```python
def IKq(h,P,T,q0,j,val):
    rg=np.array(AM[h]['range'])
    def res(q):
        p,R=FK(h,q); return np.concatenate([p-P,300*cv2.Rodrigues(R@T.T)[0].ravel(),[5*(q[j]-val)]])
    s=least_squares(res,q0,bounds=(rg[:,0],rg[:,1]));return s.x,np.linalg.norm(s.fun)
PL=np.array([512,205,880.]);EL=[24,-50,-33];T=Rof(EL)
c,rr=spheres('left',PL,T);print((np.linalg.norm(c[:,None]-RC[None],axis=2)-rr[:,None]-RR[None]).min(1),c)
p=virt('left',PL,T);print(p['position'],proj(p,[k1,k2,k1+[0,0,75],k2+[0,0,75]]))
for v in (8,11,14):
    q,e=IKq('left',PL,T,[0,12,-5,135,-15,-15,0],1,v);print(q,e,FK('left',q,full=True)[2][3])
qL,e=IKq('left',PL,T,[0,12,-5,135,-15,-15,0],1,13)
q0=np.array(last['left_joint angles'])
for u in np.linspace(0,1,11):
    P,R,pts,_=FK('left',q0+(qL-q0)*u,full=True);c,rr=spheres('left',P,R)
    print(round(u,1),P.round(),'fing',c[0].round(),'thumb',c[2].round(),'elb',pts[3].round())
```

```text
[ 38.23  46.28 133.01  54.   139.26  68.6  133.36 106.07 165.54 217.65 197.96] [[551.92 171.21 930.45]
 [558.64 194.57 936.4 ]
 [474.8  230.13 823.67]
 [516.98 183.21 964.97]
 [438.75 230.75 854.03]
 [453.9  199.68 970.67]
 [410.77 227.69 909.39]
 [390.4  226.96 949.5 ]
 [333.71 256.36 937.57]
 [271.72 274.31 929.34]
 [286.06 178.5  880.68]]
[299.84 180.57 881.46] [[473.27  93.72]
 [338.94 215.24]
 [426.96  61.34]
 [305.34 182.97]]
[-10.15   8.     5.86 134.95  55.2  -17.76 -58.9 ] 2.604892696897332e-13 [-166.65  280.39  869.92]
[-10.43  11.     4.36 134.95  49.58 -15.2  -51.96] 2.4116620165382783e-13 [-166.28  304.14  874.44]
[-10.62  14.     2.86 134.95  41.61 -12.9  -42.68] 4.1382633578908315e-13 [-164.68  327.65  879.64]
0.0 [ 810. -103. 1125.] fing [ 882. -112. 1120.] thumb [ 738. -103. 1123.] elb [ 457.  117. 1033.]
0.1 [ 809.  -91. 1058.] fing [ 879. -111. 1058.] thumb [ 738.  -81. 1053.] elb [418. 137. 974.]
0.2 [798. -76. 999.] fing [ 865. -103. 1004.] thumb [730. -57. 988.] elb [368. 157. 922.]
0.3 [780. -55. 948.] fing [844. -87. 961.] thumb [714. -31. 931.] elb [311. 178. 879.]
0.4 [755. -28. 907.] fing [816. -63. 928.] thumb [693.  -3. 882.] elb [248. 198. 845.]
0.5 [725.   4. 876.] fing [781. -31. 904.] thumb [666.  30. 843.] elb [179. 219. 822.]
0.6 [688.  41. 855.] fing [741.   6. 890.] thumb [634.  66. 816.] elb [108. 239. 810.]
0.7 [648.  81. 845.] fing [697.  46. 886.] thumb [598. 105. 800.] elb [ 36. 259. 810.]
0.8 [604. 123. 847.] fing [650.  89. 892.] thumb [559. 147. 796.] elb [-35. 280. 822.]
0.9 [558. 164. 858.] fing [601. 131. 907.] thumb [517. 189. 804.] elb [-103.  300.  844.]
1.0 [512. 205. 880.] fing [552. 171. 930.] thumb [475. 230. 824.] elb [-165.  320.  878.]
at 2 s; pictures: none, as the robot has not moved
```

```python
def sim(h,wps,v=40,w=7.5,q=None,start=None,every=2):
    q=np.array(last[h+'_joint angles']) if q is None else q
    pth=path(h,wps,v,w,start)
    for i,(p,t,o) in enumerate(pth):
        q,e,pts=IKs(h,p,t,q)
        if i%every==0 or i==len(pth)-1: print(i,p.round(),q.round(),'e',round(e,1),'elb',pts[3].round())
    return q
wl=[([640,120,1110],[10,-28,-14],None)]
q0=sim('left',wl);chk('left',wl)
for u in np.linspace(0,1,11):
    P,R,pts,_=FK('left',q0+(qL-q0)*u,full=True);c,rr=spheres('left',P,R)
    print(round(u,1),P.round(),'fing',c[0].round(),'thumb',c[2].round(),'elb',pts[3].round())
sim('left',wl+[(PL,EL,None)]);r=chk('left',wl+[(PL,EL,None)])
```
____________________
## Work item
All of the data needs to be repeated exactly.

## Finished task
```python
def IKq(h,P,T,q0,j,val):
    rg=np.array(AM[h]['range'])
    def res(q):
        p,R=FK(h,q); return np.concatenate([p-P,300*cv2.Rodrigues(R@T.T)[0].ravel(),[5*(q[j]-val)]])
    s=least_squares(res,q0,bounds=(rg[:,0],rg[:,1]));return s.x,np.linalg.norm(s.fun)
PL=np.array([512,205,880.]);EL=[24,-50,-33];T=Rof(EL)
c,rr=spheres('left',PL,T);print((np.linalg.norm(c[:,None]-RC[None],axis=2)-rr[:,None]-RR[None]).min(1),c)
p=virt('left',PL,T);print(p['position'],proj(p,[k1,k2,k1+[0,0,75],k2+[0,0,75]]))
for v in (8,11,14):
    q,e=IKq('left',PL,T,[0,12,-5,135,-15,-15,0],1,v);print(q,e,FK('left',q,full=True)[2][3])
qL,e=IKq('left',PL,T,[0,12,-5,135,-15,-15,0],1,13)
q0=np.array(last['left_joint angles'])
for u in np.linspace(0,1,11):
    P,R,pts,_=FK('left',q0+(qL-q0)*u,full=True);c,rr=spheres('left',P,R)
    print(round(u,1),P.round(),'fing',c[0].round(),'thumb',c[2].round(),'elb',pts[3].round())
```

```text
[ 38.23  46.28 133.01  54.   139.26  68.6  133.36 106.07 165.54 217.65 197.96] [[551.92 171.21 930.45]
 [558.64 194.57 936.4 ]
 [474.8  230.13 823.67]
 [516.98 183.21 964.97]
 [438.75 230.75 854.03]
 [453.9  199.68 970.67]
 [410.77 227.69 909.39]
 [390.4  226.96 949.5 ]
 [333.71 256.36 937.57]
 [271.72 274.31 929.34]
 [286.06 178.5  880.68]]
[299.84 180.57 881.46] [[473.27  93.72]
 [338.94 215.24]
 [426.96  61.34]
 [305.34 182.97]]
[-10.15   8.     5.86 134.95  55.2  -17.76 -58.9 ] 2.604892696897332e-13 [-166.65  280.39  869.92]
[-10.43  11.     4.36 134.95  49.58 -15.2  -51.96] 2.4116620165382783e-13 [-166.28  304.14  874.44]
[-10.62  14.     2.86 134.95  41.61 -12.9  -42.68] 4.1382633578908315e-13 [-164.68  327.65  879.64]
0.0 [ 810. -103. 1125.] fing [ 882. -112. 1120.] thumb [ 738. -103. 1123.] elb [ 457.  117. 1033.]
0.1 [ 809.  -91. 1058.] fing [ 879. -111. 1058.] thumb [ 738.  -81. 1053.] elb [418. 137. 974.]
0.2 [798. -76. 999.] fing [ 865. -103. 1004.] thumb [730. -57. 988.] elb [368. 157. 922.]
0.3 [780. -55. 948.] fing [844. -87. 961.] thumb [714. -31. 931.] elb [311. 178. 879.]
0.4 [755. -28. 907.] fing [816. -63. 928.] thumb [693.  -3. 882.] elb [248. 198. 845.]
0.5 [725.   4. 876.] fing [781. -31. 904.] thumb [666.  30. 843.] elb [179. 219. 822.]
0.6 [688.  41. 855.] fing [741.   6. 890.] thumb [634.  66. 816.] elb [108. 239. 810.]
0.7 [648.  81. 845.] fing [697.  46. 886.] thumb [598. 105. 800.] elb [ 36. 259. 810.]
0.8 [604. 123. 847.] fing [650.  89. 892.] thumb [559. 147. 796.] elb [-35. 280. 822.]
0.9 [558. 164. 858.] fing [601. 131. 907.] thumb [517. 189. 804.] elb [-103.  300.  844.]
1.0 [512. 205. 880.] fing [552. 171. 930.] thumb [475. 230. 824.] elb [-165.  320.  878.]
at 2 s; pictures: none, as the robot has not moved
```

```python
def sim(h,wps,v=40,w=7.5,q=None,start=None,every=2):
    q=np.array(last[h+'_joint angles']) if q is None else q
    pth=path(h,wps,v,w,start)
    for i,(p,t,o) in enumerate(pth):
        q,e,pts=IKs(h,p,t,q)
        if i%every==0 or i==len(pth)-1: print(i,p.round(),q.round(),'e',round(e,1),'elb',pts[3].round())
    return q
wl=[([640,120,1110],[10,-28,-14],None)]
q0=sim('left',wl);chk('left',wl)
for u in np.linspace(0,1,11):
    P,R,pts,_=FK('left',q0+(qL-q0)*u,full=True);c,rr=spheres('left',P,R)
    print(round(u,1),P.round(),'fing',c[0].round(),'thumb',c[2].round(),'elb',pts[3].round())
sim('left',wl+[(PL,EL,None)]);r=chk('left',wl+[(PL,EL,None)])
```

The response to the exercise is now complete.